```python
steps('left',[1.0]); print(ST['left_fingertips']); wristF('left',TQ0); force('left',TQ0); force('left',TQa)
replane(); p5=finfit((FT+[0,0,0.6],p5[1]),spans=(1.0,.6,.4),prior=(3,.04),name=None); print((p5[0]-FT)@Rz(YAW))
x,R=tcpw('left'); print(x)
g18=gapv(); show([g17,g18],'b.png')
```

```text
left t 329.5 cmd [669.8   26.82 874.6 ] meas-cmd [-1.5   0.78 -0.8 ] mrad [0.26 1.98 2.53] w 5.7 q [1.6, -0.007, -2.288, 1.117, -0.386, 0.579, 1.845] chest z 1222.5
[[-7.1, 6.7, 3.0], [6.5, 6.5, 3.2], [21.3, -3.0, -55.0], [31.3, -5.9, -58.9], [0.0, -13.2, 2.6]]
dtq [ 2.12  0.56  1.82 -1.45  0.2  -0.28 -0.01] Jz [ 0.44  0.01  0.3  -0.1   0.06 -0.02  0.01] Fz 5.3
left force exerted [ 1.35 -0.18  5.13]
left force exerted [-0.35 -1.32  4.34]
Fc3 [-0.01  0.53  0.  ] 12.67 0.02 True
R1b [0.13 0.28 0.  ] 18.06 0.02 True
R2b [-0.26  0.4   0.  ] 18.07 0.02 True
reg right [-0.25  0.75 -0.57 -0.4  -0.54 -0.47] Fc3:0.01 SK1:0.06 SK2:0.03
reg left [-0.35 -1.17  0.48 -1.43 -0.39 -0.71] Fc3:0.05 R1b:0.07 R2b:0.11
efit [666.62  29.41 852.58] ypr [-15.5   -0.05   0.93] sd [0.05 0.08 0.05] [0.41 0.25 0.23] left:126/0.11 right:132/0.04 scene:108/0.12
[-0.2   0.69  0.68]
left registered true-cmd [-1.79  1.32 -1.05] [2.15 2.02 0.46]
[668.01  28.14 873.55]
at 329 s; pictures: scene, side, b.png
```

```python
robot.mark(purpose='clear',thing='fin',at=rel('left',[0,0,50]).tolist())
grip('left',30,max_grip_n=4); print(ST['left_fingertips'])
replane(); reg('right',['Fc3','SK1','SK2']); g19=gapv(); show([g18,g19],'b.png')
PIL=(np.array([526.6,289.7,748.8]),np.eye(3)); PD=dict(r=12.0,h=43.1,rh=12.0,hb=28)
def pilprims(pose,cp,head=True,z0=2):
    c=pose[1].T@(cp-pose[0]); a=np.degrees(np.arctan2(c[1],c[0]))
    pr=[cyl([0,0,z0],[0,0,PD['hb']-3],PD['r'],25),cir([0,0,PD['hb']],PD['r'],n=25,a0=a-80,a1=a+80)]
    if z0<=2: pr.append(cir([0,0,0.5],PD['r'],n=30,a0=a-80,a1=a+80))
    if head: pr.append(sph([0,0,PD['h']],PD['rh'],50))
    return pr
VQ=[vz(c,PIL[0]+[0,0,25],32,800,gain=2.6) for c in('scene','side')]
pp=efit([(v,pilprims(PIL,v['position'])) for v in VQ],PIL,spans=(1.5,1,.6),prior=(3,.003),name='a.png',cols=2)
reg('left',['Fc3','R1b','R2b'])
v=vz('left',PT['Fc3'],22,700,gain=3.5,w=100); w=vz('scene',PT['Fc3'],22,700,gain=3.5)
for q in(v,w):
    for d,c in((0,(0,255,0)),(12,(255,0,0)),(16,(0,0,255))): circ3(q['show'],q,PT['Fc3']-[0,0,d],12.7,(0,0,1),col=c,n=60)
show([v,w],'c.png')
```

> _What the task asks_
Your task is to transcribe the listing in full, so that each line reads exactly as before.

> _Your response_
```python
steps('left',[1.0]); print(ST['left_fingertips']); wristF('left',TQ0); force('left',TQ0); force('left',TQa)
replane(); p5=finfit((FT+[0,0,0.6],p5[1]),spans=(1.0,.6,.4),prior=(3,.04),name=None); print((p5[0]-FT)@Rz(YAW))
x,R=tcpw('left'); print(x)
g18=gapv(); show([g17,g18],'b.png')
```

```text
left t 329.5 cmd [669.8   26.82 874.6 ] meas-cmd [-1.5   0.78 -0.8 ] mrad [0.26 1.98 2.53] w 5.7 q [1.6, -0.007, -2.288, 1.117, -0.386, 0.579, 1.845] chest z 1222.5
[[-7.1, 6.7, 3.0], [6.5, 6.5, 3.2], [21.3, -3.0, -55.0], [31.3, -5.9, -58.9], [0.0, -13.2, 2.6]]
dtq [ 2.12  0.56  1.82 -1.45  0.2  -0.28 -0.01] Jz [ 0.44  0.01  0.3  -0.1   0.06 -0.02  0.01] Fz 5.3
left force exerted [ 1.35 -0.18  5.13]
left force exerted [-0.35 -1.32  4.34]
Fc3 [-0.01  0.53  0.  ] 12.67 0.02 True
R1b [0.13 0.28 0.  ] 18.06 0.02 True
R2b [-0.26  0.4   0.  ] 18.07 0.02 True
reg right [-0.25  0.75 -0.57 -0.4  -0.54 -0.47] Fc3:0.01 SK1:0.06 SK2:0.03
reg left [-0.35 -1.17  0.48 -1.43 -0.39 -0.71] Fc3:0.05 R1b:0.07 R2b:0.11
efit [666.62  29.41 852.58] ypr [-15.5   -0.05   0.93] sd [0.05 0.08 0.05] [0.41 0.25 0.23] left:126/0.11 right:132/0.04 scene:108/0.12
[-0.2   0.69  0.68]
left registered true-cmd [-1.79  1.32 -1.05] [2.15 2.02 0.46]
[668.01  28.14 873.55]
at 329 s; pictures: scene, side, b.png
```

```python
robot.mark(purpose='clear',thing='fin',at=rel('left',[0,0,50]).tolist())
grip('left',30,max_grip_n=4); print(ST['left_fingertips'])
replane(); reg('right',['Fc3','SK1','SK2']); g19=gapv(); show([g18,g19],'b.png')
PIL=(np.array([526.6,289.7,748.8]),np.eye(3)); PD=dict(r=12.0,h=43.1,rh=12.0,hb=28)
def pilprims(pose,cp,head=True,z0=2):
    c=pose[1].T@(cp-pose[0]); a=np.degrees(np.arctan2(c[1],c[0]))
    pr=[cyl([0,0,z0],[0,0,PD['hb']-3],PD['r'],25),cir([0,0,PD['hb']],PD['r'],n=25,a0=a-80,a1=a+80)]
    if z0<=2: pr.append(cir([0,0,0.5],PD['r'],n=30,a0=a-80,a1=a+80))
    if head: pr.append(sph([0,0,PD['h']],PD['rh'],50))
    return pr
VQ=[vz(c,PIL[0]+[0,0,25],32,800,gain=2.6) for c in('scene','side')]
pp=efit([(v,pilprims(PIL,v['position'])) for v in VQ],PIL,spans=(1.5,1,.6),prior=(3,.003),name='a.png',cols=2)
reg('left',['Fc3','R1b','R2b'])
v=vz('left',PT['Fc3'],22,700,gain=3.5,w=100); w=vz('scene',PT['Fc3'],22,700,gain=3.5)
for q in(v,w):
    for d,c in((0,(0,255,0)),(12,(255,0,0)),(16,(0,0,255))): circ3(q['show'],q,PT['Fc3']-[0,0,d],12.7,(0,0,1),col=c,n=60)
show([v,w],'c.png')
```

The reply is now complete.